Graduation Year

2012

Document Type

Dissertation

Degree

Ph.D.

Degree Granting Department

Chemistry

Major Professor

Mark L. Mclaughlin

Keywords

α-helix, Β-sheet, MDM2, NMR, p53

Abstract

Many currently relevant diseases such as cancer arise from altered biological pathways that rely on protein-protein interactions. The proteins involved in these interactions contain certain functional domains that are responsible for the protein's biological activities. These domains consist of secondary structural elements such as α-helices and Β-sheets which are at the heart of the protein's biological activity. Therefore, designing drugs that inhibit protein-protein interactions by binding to these key secondary structural elements should provide an effective treatment for many diseases. Presented in this dissertation are the designs, syntheses, and biological evaluations for both novel α-helix and novel Β-sheet mimics.

The α-helix mimics were designed to inhibit the interactions between the tumor suppressor protein p53 and its inhibitor protein, MDM2. We also targeted the interactions between the Bak/Bcl-xL proteins. Using the knowledge gained from Hamilton's 1,4-terphenylene scaffold, we designed our inhibitors to be non-peptidic small molecule α-helix mimics. These molecules were designed to bind to the NH2-terminal domain of MDM2 protein thus preventing it from binding to the p53 protein thereby allowing p53 to induce apoptosis. The α-helix mimetic scaffold is designed around a central functionalized pyridazine ring while maintaining the appropriate distances between the ith, ith+4, and ith+7 positions of a natural alpha helix.

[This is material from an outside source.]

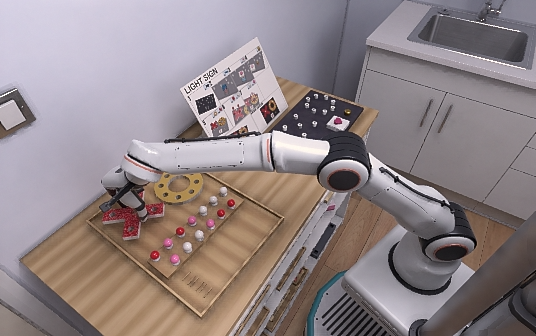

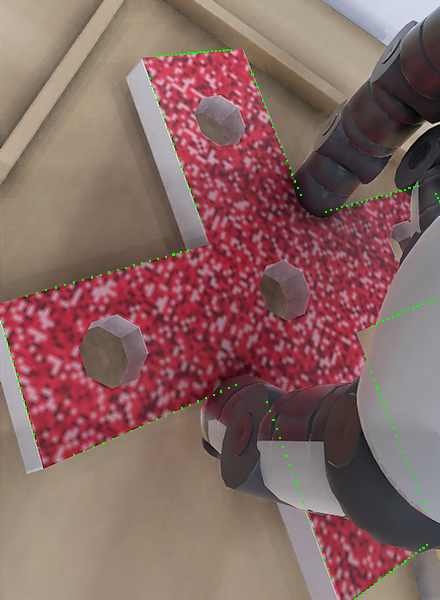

The Β-sheet mimics were designed as inhibitors for the integrin mediated extracellular matrix cell adhesion found in Multiple Myeloma. We have designed, synthesized, and incorporated novel Β-turns to induce the formation of Β-hairpins as well as to cyclize the peptides in order to increase their binding affinities and reduce proteolytic cleavage. Given that many protein-protein interactions occur through hydrophobic interactions; our primary Β-turn promoter was designed with the ability to alter the Β-hairpin's hydrophobicity depending on the sulfonyl group used in the turn. The synthesis of several different sulfonyl chlorides for use in our Β-turn promoter is included in this section. We have also provided a detailed structural analysis and characterization of these new cyclic peptides via NMR and CD spectrometry. Using standard 2D NMR methods, we have elucidated the 3D conformation of several peptides in solution. We have also studied the structure activity relationships (SAR) for these cyclic peptides and then correlated these results with those obtained from the NMR studies.